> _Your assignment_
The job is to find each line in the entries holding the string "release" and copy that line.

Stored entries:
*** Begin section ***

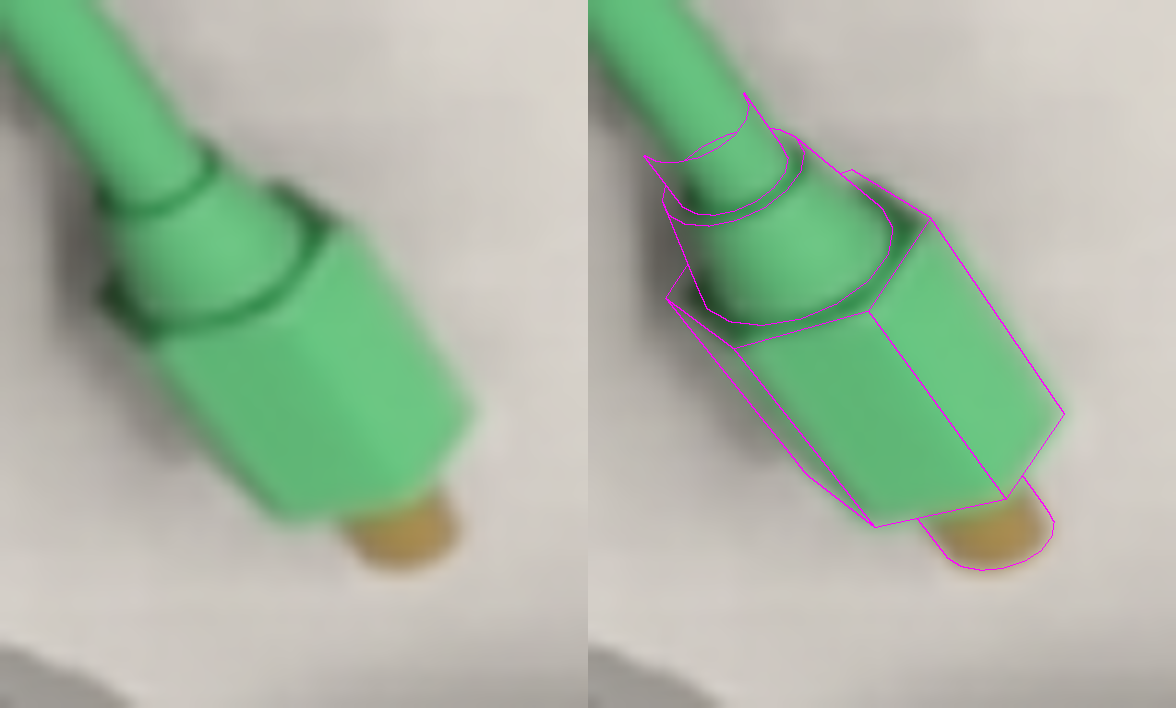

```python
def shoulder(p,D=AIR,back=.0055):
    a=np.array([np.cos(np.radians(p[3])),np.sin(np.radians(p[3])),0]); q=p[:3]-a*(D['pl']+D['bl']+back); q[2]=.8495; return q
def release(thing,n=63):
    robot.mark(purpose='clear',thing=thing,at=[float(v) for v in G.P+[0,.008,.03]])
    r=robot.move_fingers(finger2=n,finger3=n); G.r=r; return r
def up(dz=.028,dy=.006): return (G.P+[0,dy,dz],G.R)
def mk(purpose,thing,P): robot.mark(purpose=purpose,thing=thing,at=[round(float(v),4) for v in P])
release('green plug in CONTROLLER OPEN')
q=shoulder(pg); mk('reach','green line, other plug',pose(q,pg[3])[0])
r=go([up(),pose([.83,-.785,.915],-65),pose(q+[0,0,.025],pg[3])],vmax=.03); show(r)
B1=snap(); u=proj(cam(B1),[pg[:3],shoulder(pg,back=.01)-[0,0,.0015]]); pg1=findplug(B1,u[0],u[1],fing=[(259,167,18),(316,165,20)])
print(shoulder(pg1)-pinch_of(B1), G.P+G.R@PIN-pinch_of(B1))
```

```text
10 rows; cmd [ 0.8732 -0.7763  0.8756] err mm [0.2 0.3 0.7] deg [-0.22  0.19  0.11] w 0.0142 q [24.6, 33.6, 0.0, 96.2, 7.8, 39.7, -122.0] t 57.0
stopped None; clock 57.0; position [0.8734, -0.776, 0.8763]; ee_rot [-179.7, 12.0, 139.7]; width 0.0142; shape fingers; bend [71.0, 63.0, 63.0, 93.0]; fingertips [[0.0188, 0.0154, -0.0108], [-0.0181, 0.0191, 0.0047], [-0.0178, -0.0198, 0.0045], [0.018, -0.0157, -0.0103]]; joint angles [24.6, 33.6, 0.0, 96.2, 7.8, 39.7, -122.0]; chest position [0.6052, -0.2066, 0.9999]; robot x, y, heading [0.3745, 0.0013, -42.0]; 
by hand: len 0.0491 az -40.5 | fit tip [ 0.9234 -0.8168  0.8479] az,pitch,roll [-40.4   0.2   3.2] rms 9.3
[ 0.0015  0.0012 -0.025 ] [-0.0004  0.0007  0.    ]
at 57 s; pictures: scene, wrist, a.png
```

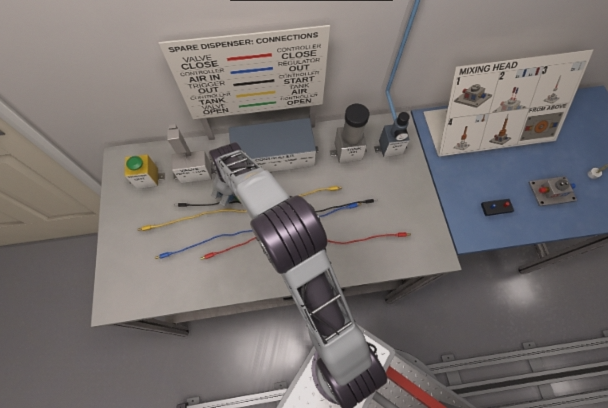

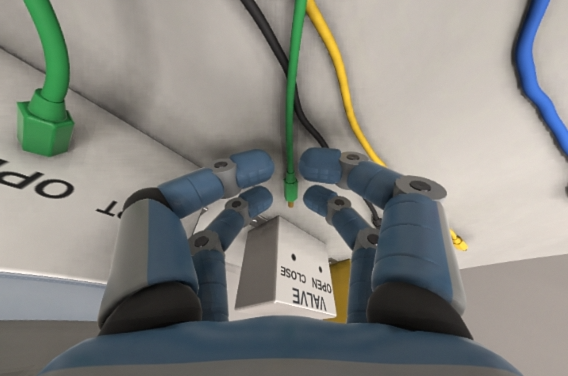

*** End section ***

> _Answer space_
def release(thing,n=63):
release('green plug in CONTROLLER OPEN')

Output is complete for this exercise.